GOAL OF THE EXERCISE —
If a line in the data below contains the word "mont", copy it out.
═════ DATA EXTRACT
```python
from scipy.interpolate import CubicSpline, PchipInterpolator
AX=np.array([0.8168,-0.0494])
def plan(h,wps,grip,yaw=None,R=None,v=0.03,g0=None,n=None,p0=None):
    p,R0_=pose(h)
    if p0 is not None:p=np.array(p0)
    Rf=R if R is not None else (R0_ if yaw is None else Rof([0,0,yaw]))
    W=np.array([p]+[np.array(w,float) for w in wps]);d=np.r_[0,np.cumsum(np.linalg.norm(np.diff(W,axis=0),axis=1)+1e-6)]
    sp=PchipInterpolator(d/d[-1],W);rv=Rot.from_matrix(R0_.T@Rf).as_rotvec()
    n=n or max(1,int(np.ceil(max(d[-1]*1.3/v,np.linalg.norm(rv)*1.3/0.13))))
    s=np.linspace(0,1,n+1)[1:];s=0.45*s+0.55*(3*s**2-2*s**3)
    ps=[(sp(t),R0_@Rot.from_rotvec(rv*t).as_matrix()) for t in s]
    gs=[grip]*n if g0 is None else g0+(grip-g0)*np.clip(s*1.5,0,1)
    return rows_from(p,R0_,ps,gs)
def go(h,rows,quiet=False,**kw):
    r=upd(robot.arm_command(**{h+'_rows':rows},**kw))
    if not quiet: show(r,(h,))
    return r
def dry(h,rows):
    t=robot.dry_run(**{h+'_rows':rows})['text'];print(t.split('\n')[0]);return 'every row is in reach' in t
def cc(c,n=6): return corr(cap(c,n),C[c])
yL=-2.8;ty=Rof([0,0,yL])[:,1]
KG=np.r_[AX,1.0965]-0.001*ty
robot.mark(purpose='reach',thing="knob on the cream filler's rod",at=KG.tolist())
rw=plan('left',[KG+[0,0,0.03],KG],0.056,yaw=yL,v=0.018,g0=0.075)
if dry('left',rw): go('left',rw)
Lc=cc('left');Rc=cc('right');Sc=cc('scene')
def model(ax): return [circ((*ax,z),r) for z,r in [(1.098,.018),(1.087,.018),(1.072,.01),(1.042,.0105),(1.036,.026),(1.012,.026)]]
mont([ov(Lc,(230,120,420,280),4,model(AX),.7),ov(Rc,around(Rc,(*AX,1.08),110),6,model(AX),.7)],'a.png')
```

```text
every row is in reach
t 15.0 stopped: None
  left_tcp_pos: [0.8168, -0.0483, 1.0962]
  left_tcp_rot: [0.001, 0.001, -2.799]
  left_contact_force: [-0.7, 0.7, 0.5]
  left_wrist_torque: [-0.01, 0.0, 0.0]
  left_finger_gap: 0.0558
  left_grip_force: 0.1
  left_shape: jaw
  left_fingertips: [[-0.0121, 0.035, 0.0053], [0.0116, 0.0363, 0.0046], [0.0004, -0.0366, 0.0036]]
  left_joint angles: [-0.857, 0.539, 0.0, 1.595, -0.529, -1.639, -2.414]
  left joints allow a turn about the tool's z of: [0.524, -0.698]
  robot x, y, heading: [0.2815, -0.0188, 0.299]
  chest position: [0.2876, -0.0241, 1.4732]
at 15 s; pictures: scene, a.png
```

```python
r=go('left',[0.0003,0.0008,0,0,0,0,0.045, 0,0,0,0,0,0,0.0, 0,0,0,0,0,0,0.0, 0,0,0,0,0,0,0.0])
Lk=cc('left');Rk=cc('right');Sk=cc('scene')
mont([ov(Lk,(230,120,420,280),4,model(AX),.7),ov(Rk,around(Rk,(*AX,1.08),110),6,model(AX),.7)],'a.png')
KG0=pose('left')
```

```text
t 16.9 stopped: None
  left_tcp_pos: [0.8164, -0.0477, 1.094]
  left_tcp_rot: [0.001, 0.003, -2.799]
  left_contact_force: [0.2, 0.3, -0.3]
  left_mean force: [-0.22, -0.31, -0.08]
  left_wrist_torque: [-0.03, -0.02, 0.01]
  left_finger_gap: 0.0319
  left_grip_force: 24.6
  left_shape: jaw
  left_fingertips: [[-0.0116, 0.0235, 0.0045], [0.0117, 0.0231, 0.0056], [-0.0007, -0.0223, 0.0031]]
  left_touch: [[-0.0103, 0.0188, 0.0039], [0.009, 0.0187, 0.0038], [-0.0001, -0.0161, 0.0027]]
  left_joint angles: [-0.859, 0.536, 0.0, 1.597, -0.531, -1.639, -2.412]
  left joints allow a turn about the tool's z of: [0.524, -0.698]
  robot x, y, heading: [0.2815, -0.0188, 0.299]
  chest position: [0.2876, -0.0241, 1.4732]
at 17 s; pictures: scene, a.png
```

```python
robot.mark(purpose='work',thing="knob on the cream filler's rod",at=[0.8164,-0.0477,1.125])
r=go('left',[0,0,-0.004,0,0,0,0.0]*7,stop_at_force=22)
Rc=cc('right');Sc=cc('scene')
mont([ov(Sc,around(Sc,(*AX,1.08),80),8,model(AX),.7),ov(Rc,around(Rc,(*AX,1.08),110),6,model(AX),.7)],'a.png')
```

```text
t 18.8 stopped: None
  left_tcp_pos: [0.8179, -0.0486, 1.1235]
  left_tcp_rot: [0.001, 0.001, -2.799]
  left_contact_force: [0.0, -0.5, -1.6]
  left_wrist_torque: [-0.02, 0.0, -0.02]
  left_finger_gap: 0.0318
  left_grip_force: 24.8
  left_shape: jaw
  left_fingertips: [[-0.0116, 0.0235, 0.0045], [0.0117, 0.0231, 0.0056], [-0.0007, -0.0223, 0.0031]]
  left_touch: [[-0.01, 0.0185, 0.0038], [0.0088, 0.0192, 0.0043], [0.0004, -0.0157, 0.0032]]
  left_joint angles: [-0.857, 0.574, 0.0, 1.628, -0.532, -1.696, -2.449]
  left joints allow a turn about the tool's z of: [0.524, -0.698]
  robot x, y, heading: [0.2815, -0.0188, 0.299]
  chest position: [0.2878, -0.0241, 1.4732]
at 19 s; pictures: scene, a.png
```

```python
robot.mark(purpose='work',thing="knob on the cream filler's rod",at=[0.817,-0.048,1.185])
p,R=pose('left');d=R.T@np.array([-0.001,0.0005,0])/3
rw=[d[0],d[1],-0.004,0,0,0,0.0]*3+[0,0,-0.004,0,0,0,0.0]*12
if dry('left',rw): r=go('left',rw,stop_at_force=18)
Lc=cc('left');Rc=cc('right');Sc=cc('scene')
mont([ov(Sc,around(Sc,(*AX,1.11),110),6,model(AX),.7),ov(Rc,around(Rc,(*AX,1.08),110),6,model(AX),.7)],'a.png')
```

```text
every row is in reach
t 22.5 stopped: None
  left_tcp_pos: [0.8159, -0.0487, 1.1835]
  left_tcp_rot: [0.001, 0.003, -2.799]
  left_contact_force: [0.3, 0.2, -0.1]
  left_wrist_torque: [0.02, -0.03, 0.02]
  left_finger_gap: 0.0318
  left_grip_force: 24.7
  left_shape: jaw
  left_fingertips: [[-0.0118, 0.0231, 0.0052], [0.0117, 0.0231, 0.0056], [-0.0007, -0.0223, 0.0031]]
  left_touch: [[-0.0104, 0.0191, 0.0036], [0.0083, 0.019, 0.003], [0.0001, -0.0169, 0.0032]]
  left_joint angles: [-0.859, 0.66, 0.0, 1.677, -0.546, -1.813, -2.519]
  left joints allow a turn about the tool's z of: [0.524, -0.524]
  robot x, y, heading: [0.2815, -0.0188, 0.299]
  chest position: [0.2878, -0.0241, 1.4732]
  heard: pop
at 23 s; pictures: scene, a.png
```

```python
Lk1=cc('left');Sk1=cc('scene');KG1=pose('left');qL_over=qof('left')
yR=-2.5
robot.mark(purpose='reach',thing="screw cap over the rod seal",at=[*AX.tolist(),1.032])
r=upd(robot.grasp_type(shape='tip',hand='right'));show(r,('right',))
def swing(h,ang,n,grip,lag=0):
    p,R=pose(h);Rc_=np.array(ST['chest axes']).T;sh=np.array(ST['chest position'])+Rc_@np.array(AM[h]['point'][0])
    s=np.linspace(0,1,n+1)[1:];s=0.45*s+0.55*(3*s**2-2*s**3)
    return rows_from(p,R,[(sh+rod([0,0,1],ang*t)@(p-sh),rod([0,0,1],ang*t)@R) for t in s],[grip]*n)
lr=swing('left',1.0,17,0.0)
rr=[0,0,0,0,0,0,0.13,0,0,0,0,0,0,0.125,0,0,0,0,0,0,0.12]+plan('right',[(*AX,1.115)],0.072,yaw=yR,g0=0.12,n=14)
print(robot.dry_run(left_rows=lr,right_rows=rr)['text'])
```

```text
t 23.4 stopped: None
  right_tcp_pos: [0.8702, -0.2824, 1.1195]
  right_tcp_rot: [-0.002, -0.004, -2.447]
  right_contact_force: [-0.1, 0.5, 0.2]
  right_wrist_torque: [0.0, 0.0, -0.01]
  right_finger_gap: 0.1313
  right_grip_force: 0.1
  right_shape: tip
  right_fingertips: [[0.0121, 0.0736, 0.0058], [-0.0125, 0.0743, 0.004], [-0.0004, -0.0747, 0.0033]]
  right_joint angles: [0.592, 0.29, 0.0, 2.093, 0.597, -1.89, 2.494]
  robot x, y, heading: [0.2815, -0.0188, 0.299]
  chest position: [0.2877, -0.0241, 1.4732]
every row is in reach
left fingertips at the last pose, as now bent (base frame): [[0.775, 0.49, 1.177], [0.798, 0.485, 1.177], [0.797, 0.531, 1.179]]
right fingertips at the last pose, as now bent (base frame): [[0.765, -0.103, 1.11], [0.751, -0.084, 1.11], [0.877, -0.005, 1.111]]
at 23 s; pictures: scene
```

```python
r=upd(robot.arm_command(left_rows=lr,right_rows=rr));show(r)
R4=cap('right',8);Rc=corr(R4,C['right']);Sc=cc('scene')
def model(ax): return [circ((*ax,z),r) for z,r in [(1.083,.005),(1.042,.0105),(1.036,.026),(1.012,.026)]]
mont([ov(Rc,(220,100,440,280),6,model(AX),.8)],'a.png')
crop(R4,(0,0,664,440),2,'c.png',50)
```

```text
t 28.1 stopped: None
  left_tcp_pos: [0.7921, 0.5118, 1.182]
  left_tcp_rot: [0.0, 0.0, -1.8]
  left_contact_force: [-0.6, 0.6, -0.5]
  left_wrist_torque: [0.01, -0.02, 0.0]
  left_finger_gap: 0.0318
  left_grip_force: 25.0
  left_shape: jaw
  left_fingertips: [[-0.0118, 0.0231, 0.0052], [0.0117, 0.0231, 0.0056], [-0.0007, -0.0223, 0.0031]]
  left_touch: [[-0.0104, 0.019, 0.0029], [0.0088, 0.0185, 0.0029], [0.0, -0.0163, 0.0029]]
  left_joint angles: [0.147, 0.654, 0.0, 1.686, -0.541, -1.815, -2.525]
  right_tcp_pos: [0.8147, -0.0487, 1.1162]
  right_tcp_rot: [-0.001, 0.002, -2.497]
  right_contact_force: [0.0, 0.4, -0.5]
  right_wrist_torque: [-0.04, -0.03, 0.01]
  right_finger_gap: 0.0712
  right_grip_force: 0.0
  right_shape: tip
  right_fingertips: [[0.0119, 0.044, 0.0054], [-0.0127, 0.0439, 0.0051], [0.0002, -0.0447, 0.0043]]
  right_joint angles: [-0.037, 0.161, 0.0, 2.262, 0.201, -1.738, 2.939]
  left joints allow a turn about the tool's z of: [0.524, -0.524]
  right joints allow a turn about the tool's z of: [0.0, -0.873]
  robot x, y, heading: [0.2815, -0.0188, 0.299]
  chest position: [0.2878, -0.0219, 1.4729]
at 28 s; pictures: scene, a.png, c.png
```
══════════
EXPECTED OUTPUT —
mont([ov(Lc,(230,120,420,280),4,model(AX),.7),ov(Rc,around(Rc,(*AX,1.08),110),6,model(AX),.7)],'a.png')
mont([ov(Lk,(230,120,420,280),4,model(AX),.7),ov(Rk,around(Rk,(*AX,1.08),110),6,model(AX),.7)],'a.png')
mont([ov(Sc,around(Sc,(*AX,1.08),80),8,model(AX),.7),ov(Rc,around(Rc,(*AX,1.08),110),6,model(AX),.7)],'a.png')
mont([ov(Sc,around(Sc,(*AX,1.11),110),6,model(AX),.7),ov(Rc,around(Rc,(*AX,1.08),110),6,model(AX),.7)],'a.png')
mont([ov(Rc,(220,100,440,280),6,model(AX),.8)],'a.png')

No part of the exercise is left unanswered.